On the Transferability of Pre-trained Language Models: A Study from Artificial Datasets
Cheng-Han Chiang, Hung-yi Lee

TL;DR
This study investigates which traits in artificial pre-training datasets contribute to the transferability of language models, revealing that explicit and implicit token dependencies are crucial for downstream performance.
Contribution
The paper introduces a controlled experimental framework using artificial datasets to isolate and analyze the impact of specific data traits on language model transferability.
Findings
Explicit token dependencies are critical for downstream performance.
Longer implicit dependencies improve transferability.

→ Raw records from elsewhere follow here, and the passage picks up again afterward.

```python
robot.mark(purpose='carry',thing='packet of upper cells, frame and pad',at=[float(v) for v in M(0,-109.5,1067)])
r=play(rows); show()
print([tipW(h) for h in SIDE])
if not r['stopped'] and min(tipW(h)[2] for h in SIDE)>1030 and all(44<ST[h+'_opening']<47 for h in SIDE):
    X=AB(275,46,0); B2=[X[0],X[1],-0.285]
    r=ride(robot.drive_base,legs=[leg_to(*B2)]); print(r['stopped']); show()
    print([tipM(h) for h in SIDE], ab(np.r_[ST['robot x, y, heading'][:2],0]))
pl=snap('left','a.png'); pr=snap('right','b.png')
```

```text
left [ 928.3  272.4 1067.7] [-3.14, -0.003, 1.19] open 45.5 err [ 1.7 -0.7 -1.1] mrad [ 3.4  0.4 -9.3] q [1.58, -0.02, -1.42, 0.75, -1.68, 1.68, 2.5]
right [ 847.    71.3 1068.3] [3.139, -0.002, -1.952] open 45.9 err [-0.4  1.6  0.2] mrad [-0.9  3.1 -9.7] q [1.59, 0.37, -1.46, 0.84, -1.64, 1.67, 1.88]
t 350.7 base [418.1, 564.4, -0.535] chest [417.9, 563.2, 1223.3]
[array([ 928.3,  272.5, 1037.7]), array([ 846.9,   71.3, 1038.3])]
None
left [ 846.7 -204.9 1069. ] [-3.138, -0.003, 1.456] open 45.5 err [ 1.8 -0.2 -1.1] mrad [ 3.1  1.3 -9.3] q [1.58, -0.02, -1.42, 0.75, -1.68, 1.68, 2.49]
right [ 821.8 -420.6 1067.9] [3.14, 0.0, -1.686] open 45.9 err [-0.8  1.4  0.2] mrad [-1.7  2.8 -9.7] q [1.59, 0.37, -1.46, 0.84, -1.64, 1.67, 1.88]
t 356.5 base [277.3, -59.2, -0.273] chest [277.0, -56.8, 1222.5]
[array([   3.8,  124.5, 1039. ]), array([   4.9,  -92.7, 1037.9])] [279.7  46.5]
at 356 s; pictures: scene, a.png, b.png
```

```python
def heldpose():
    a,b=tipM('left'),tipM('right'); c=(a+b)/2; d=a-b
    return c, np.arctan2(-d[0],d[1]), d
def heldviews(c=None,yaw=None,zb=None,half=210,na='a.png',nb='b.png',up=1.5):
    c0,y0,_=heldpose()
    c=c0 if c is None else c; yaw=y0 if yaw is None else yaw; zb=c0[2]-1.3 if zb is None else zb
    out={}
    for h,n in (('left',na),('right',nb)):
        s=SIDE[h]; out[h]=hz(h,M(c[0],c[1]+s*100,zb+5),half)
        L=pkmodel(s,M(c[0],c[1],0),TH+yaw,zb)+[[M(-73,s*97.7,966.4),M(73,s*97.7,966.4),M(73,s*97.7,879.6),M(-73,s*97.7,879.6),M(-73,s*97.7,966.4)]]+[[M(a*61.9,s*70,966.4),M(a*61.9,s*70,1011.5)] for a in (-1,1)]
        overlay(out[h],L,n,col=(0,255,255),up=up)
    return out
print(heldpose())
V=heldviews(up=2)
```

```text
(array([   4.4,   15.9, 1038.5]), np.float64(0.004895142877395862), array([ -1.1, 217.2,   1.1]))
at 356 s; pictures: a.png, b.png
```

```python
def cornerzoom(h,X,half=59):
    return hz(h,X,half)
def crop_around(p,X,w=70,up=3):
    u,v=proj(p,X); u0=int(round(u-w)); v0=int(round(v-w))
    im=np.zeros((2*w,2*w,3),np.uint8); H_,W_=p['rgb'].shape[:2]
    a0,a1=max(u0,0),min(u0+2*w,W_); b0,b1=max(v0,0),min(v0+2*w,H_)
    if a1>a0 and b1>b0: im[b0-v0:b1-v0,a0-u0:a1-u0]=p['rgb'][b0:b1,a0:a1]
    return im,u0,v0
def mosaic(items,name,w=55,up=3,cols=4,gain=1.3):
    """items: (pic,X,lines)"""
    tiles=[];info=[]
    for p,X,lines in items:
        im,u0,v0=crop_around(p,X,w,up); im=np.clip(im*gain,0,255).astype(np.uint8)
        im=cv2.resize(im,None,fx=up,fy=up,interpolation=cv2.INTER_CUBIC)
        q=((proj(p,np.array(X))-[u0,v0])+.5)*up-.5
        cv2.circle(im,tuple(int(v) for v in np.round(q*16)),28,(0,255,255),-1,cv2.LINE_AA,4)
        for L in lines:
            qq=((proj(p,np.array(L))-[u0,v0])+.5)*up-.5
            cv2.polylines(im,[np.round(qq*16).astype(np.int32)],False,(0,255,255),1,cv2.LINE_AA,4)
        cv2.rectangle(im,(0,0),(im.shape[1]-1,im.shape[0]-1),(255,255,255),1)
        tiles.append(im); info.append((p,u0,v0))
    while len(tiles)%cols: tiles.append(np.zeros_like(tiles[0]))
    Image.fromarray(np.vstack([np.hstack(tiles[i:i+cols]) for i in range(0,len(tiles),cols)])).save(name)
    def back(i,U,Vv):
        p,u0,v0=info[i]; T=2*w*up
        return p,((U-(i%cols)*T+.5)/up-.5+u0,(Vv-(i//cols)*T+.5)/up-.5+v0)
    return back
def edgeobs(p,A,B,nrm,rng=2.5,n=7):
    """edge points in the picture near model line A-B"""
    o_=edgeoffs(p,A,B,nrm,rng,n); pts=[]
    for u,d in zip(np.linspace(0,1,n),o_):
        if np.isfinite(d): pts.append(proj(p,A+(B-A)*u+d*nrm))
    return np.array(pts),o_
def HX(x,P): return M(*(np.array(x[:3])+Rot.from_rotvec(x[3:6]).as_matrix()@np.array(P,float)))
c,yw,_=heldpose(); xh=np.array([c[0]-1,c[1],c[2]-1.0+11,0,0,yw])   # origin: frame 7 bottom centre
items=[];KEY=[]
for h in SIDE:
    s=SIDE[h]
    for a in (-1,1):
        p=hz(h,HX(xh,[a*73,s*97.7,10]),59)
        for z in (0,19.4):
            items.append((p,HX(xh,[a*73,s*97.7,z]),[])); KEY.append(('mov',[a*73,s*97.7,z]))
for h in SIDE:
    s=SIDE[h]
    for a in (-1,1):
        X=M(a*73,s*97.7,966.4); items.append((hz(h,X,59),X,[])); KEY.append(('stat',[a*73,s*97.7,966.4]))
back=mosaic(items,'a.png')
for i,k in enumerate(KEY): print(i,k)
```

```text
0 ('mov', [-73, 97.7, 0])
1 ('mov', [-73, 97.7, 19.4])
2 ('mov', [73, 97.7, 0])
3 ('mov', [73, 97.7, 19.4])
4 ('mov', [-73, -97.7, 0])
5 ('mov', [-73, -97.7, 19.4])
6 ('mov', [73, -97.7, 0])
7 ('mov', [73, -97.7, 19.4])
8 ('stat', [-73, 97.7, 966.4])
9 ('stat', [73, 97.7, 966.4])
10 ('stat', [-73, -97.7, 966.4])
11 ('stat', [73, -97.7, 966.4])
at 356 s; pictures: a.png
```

Pre-trained models can transfer knowledge even without natural language data.
Abstract
Pre-training language models (LMs) on large-scale unlabeled text data makes the model much easier to achieve exceptional downstream performance than their counterparts directly trained on the downstream tasks. In this work, we study what specific traits in the pre-training data, other than the semantics, make a pre-trained LM superior to their counterparts trained from scratch on downstream tasks. We propose to use artificially constructed datasets as the pre-training data to exclude the effect of semantics, and further control what characteristics the pre-training corpora have. By fine-tuning the pre-trained models on GLUE benchmark, we can learn how beneficial it is to transfer the knowledge from the model trained on the dataset possessing that specific trait. We define and discuss three different characteristics in the artificial dataset: 1) matching the token's uni-gram or bi-gram…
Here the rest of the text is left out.